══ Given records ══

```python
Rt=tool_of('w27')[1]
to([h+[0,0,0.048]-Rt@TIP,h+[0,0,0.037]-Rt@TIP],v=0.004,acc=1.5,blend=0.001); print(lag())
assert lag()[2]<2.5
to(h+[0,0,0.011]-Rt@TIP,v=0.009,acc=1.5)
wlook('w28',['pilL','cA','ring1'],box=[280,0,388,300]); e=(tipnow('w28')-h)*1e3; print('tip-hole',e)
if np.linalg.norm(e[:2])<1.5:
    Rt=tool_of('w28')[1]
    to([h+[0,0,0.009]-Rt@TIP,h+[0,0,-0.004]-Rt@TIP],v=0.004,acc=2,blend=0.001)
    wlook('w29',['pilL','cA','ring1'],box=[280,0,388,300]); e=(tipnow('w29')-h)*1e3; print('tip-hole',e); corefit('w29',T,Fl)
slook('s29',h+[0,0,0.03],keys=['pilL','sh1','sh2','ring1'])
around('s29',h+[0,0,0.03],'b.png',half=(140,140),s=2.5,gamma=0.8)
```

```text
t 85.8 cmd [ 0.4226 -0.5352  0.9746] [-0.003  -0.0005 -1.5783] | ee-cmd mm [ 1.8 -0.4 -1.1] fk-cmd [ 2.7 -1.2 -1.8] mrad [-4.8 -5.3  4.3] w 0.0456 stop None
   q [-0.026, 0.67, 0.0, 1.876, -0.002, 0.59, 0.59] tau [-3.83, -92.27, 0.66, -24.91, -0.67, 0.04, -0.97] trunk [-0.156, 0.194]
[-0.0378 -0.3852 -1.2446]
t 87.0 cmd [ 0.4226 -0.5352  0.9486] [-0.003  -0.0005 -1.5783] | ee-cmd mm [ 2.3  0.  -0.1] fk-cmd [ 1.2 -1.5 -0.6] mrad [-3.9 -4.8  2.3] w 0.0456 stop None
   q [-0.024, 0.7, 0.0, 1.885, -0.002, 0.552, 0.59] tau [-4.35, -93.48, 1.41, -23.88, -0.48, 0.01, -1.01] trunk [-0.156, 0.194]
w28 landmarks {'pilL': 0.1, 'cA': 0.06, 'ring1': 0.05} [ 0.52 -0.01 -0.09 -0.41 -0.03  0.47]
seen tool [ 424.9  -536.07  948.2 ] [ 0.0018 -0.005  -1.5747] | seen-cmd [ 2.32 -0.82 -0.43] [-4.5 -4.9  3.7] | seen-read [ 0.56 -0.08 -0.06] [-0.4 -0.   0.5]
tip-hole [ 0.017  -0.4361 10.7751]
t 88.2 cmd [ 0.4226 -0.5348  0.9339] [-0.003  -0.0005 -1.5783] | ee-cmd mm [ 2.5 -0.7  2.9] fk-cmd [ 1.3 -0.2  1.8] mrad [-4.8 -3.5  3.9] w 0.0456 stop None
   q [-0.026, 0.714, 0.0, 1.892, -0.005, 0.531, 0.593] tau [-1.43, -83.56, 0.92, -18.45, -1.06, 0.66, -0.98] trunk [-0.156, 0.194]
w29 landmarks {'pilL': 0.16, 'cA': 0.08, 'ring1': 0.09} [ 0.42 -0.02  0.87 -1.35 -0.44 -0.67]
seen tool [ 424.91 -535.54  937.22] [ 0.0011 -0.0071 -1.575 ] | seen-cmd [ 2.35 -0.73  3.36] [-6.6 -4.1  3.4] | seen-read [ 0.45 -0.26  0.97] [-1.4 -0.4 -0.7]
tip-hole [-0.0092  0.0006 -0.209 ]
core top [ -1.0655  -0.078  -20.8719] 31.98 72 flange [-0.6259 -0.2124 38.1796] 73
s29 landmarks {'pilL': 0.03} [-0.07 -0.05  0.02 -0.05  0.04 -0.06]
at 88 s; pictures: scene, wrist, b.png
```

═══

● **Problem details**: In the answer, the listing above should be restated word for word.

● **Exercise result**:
```python
Rt=tool_of('w27')[1]
to([h+[0,0,0.048]-Rt@TIP,h+[0,0,0.037]-Rt@TIP],v=0.004,acc=1.5,blend=0.001); print(lag())
assert lag()[2]<2.5
to(h+[0,0,0.011]-Rt@TIP,v=0.009,acc=1.5)
wlook('w28',['pilL','cA','ring1'],box=[280,0,388,300]); e=(tipnow('w28')-h)*1e3; print('tip-hole',e)
if np.linalg.norm(e[:2])<1.5:
    Rt=tool_of('w28')[1]
    to([h+[0,0,0.009]-Rt@TIP,h+[0,0,-0.004]-Rt@TIP],v=0.004,acc=2,blend=0.001)
    wlook('w29',['pilL','cA','ring1'],box=[280,0,388,300]); e=(tipnow('w29')-h)*1e3; print('tip-hole',e); corefit('w29',T,Fl)
slook('s29',h+[0,0,0.03],keys=['pilL','sh1','sh2','ring1'])
around('s29',h+[0,0,0.03],'b.png',half=(140,140),s=2.5,gamma=0.8)
```

```text
t 85.8 cmd [ 0.4226 -0.5352  0.9746] [-0.003  -0.0005 -1.5783] | ee-cmd mm [ 1.8 -0.4 -1.1] fk-cmd [ 2.7 -1.2 -1.8] mrad [-4.8 -5.3  4.3] w 0.0456 stop None
   q [-0.026, 0.67, 0.0, 1.876, -0.002, 0.59, 0.59] tau [-3.83, -92.27, 0.66, -24.91, -0.67, 0.04, -0.97] trunk [-0.156, 0.194]
[-0.0378 -0.3852 -1.2446]
t 87.0 cmd [ 0.4226 -0.5352  0.9486] [-0.003  -0.0005 -1.5783] | ee-cmd mm [ 2.3  0.  -0.1] fk-cmd [ 1.2 -1.5 -0.6] mrad [-3.9 -4.8  2.3] w 0.0456 stop None
   q [-0.024, 0.7, 0.0, 1.885, -0.002, 0.552, 0.59] tau [-4.35, -93.48, 1.41, -23.88, -0.48, 0.01, -1.01] trunk [-0.156, 0.194]
w28 landmarks {'pilL': 0.1, 'cA': 0.06, 'ring1': 0.05} [ 0.52 -0.01 -0.09 -0.41 -0.03  0.47]
seen tool [ 424.9  -536.07  948.2 ] [ 0.0018 -0.005  -1.5747] | seen-cmd [ 2.32 -0.82 -0.43] [-4.5 -4.9  3.7] | seen-read [ 0.56 -0.08 -0.06] [-0.4 -0.   0.5]
tip-hole [ 0.017  -0.4361 10.7751]
t 88.2 cmd [ 0.4226 -0.5348  0.9339] [-0.003  -0.0005 -1.5783] | ee-cmd mm [ 2.5 -0.7  2.9] fk-cmd [ 1.3 -0.2  1.8] mrad [-4.8 -3.5  3.9] w 0.0456 stop None
   q [-0.026, 0.714, 0.0, 1.892, -0.005, 0.531, 0.593] tau [-1.43, -83.56, 0.92, -18.45, -1.06, 0.66, -0.98] trunk [-0.156, 0.194]
w29 landmarks {'pilL': 0.16, 'cA': 0.08, 'ring1': 0.09} [ 0.42 -0.02  0.87 -1.35 -0.44 -0.67]
seen tool [ 424.91 -535.54  937.22] [ 0.0011 -0.0071 -1.575 ] | seen-cmd [ 2.35 -0.73  3.36] [-6.6 -4.1  3.4] | seen-read [ 0.45 -0.26  0.97] [-1.4 -0.4 -0.7]
tip-hole [-0.0092  0.0006 -0.209 ]
core top [ -1.0655  -0.078  -20.8719] 31.98 72 flange [-0.6259 -0.2124 38.1796] 73
s29 landmarks {'pilL': 0.03} [-0.07 -0.05  0.02 -0.05  0.04 -0.06]
at 88 s; pictures: scene, wrist, b.png
```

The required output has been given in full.